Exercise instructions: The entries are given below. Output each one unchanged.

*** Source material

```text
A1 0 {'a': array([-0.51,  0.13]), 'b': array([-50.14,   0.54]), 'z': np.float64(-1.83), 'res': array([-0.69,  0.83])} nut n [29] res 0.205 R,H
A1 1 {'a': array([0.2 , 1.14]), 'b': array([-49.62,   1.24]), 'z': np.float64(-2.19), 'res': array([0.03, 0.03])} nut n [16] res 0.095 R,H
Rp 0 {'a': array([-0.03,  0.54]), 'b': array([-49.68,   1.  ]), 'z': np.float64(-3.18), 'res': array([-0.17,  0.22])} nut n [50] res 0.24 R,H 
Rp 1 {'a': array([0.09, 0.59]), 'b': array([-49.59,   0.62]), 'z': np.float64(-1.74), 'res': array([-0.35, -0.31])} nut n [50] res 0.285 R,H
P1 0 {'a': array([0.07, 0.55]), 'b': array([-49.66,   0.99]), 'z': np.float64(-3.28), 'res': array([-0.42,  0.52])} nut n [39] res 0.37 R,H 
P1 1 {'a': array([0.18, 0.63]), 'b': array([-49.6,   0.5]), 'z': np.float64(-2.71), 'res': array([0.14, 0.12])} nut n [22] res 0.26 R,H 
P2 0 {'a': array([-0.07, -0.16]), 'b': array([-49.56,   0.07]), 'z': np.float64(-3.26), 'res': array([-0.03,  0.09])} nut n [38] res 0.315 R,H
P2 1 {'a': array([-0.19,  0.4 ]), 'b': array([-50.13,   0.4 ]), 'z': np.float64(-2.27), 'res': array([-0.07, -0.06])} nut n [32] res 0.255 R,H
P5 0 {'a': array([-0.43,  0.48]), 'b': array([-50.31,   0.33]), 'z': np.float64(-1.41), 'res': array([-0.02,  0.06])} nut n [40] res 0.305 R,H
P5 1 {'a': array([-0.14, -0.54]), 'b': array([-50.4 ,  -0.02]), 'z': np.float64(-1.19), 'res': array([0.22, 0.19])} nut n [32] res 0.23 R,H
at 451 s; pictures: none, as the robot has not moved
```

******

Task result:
```text
A1 0 {'a': array([-0.51,  0.13]), 'b': array([-50.14,   0.54]), 'z': np.float64(-1.83), 'res': array([-0.69,  0.83])} nut n [29] res 0.205 R,H
A1 1 {'a': array([0.2 , 1.14]), 'b': array([-49.62,   1.24]), 'z': np.float64(-2.19), 'res': array([0.03, 0.03])} nut n [16] res 0.095 R,H
Rp 0 {'a': array([-0.03,  0.54]), 'b': array([-49.68,   1.  ]), 'z': np.float64(-3.18), 'res': array([-0.17,  0.22])} nut n [50] res 0.24 R,H 
Rp 1 {'a': array([0.09, 0.59]), 'b': array([-49.59,   0.62]), 'z': np.float64(-1.74), 'res': array([-0.35, -0.31])} nut n [50] res 0.285 R,H
P1 0 {'a': array([0.07, 0.55]), 'b': array([-49.66,   0.99]), 'z': np.float64(-3.28), 'res': array([-0.42,  0.52])} nut n [39] res 0.37 R,H 
P1 1 {'a': array([0.18, 0.63]), 'b': array([-49.6,   0.5]), 'z': np.float64(-2.71), 'res': array([0.14, 0.12])} nut n [22] res 0.26 R,H 
P2 0 {'a': array([-0.07, -0.16]), 'b': array([-49.56,   0.07]), 'z': np.float64(-3.26), 'res': array([-0.03,  0.09])} nut n [38] res 0.315 R,H
P2 1 {'a': array([-0.19,  0.4 ]), 'b': array([-50.13,   0.4 ]), 'z': np.float64(-2.27), 'res': array([-0.07, -0.06])} nut n [32] res 0.255 R,H
P5 0 {'a': array([-0.43,  0.48]), 'b': array([-50.31,   0.33]), 'z': np.float64(-1.41), 'res': array([-0.02,  0.06])} nut n [40] res 0.305 R,H
P5 1 {'a': array([-0.14, -0.54]), 'b': array([-50.4 ,  -0.02]), 'z': np.float64(-1.19), 'res': array([0.22, 0.19])} nut n [32] res 0.23 R,H
at 451 s; pictures: none, as the robot has not moved
```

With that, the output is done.